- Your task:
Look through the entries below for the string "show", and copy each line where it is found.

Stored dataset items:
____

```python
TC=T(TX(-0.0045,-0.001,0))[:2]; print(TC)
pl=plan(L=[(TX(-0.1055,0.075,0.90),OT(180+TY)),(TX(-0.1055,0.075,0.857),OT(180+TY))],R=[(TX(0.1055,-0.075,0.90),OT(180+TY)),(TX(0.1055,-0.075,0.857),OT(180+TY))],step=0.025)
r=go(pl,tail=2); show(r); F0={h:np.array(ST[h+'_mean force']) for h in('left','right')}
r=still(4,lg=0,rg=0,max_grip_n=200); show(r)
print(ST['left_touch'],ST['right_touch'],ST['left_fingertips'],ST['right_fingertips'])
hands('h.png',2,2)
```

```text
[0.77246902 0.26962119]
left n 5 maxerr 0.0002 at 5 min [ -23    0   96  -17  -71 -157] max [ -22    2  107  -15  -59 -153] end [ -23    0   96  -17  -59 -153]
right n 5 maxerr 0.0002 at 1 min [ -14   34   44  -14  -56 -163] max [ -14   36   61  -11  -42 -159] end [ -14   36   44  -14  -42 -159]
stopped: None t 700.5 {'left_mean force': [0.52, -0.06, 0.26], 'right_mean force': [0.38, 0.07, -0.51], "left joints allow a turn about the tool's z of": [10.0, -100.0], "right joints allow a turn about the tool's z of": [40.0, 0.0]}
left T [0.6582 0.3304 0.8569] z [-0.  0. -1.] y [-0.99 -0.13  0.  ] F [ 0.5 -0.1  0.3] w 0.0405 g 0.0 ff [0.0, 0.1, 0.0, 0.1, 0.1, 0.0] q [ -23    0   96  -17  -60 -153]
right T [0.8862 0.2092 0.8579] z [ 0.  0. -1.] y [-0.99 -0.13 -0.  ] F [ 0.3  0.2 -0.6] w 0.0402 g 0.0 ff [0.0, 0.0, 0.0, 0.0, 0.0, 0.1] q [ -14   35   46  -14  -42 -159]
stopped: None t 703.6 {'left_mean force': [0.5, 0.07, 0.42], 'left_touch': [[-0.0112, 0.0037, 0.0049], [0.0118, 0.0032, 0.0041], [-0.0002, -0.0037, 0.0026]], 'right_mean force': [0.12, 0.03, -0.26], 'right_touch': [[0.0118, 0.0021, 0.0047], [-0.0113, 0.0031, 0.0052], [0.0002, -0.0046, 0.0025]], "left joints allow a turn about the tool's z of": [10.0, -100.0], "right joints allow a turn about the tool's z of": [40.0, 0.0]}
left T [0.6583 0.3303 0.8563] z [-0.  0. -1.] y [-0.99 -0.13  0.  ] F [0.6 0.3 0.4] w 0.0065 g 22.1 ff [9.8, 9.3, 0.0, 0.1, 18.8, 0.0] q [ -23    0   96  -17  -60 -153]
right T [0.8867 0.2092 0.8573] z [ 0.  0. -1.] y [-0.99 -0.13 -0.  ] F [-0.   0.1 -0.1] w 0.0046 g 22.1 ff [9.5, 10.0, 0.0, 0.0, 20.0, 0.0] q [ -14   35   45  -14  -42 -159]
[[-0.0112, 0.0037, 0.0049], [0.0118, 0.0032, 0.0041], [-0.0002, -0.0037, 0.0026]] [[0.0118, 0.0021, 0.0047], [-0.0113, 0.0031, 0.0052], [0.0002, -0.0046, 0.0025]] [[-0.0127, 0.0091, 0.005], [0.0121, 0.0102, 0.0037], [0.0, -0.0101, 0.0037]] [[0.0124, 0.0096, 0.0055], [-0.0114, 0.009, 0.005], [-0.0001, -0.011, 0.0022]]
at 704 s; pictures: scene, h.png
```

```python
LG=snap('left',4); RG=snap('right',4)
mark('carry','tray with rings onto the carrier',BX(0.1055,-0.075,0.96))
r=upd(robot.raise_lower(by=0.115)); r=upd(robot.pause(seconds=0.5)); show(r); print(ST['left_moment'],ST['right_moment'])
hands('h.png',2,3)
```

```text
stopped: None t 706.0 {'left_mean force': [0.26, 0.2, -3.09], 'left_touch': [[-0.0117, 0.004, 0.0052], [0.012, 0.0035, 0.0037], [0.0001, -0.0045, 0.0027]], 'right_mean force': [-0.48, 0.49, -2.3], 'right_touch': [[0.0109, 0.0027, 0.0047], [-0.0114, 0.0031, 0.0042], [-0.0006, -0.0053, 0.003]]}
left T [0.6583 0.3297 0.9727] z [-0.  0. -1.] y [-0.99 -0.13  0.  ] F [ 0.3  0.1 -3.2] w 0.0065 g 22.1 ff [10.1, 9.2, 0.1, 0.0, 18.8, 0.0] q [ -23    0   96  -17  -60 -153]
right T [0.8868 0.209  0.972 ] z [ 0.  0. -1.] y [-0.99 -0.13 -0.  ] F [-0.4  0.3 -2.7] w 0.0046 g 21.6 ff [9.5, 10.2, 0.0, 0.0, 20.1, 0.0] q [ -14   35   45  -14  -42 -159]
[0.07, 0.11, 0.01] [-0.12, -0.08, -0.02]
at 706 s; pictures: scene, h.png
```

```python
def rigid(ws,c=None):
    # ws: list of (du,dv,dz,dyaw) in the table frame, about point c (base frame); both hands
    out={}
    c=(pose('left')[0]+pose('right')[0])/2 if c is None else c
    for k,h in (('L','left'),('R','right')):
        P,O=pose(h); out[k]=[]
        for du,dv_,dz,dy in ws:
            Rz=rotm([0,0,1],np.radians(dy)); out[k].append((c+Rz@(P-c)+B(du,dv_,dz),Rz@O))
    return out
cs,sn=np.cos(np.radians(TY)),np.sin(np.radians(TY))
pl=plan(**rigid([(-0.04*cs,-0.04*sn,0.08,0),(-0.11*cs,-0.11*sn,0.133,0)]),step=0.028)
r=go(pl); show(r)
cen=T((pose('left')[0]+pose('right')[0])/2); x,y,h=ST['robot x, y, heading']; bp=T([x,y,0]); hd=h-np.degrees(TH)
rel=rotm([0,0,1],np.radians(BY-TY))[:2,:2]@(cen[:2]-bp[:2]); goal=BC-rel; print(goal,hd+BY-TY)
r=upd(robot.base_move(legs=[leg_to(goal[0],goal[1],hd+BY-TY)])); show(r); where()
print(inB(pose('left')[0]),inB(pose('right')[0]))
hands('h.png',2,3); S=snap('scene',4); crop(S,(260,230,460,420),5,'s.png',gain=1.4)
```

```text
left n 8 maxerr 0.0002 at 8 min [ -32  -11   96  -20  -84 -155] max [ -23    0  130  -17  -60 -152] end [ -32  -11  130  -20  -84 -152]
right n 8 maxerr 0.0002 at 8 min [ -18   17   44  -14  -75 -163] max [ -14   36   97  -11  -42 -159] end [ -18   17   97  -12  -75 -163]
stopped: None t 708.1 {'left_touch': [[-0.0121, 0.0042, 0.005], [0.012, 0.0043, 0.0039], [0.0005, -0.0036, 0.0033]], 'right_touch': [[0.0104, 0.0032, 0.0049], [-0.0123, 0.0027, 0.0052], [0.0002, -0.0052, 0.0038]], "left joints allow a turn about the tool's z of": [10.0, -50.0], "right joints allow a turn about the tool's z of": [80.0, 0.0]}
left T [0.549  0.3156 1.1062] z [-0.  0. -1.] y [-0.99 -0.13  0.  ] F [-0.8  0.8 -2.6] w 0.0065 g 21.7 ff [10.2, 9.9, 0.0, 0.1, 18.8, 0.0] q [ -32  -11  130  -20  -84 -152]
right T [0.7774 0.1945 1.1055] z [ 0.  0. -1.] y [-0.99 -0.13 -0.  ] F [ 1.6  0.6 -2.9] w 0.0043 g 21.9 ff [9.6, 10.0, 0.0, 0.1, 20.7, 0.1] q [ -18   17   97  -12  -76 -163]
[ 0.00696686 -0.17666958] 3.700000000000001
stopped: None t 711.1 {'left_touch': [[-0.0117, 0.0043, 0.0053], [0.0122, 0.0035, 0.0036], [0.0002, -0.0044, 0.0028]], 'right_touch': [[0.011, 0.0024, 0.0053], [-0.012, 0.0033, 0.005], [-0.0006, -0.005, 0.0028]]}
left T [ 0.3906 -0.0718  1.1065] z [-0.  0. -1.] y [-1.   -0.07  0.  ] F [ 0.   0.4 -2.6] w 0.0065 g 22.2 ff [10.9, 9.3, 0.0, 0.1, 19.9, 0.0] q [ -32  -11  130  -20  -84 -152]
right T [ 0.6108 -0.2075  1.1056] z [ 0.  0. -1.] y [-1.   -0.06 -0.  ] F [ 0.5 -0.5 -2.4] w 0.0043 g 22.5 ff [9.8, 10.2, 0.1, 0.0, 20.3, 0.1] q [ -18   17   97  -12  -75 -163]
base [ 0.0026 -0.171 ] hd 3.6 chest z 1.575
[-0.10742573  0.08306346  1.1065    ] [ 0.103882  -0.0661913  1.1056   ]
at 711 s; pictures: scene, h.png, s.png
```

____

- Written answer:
r=go(pl,tail=2); show(r); F0={h:np.array(ST[h+'_mean force']) for h in('left','right')}
r=still(4,lg=0,rg=0,max_grip_n=200); show(r)
r=upd(robot.raise_lower(by=0.115)); r=upd(robot.pause(seconds=0.5)); show(r); print(ST['left_moment'],ST['right_moment'])
r=go(pl); show(r)
r=upd(robot.base_move(legs=[leg_to(goal[0],goal[1],hd+BY-TY)])); show(r); where()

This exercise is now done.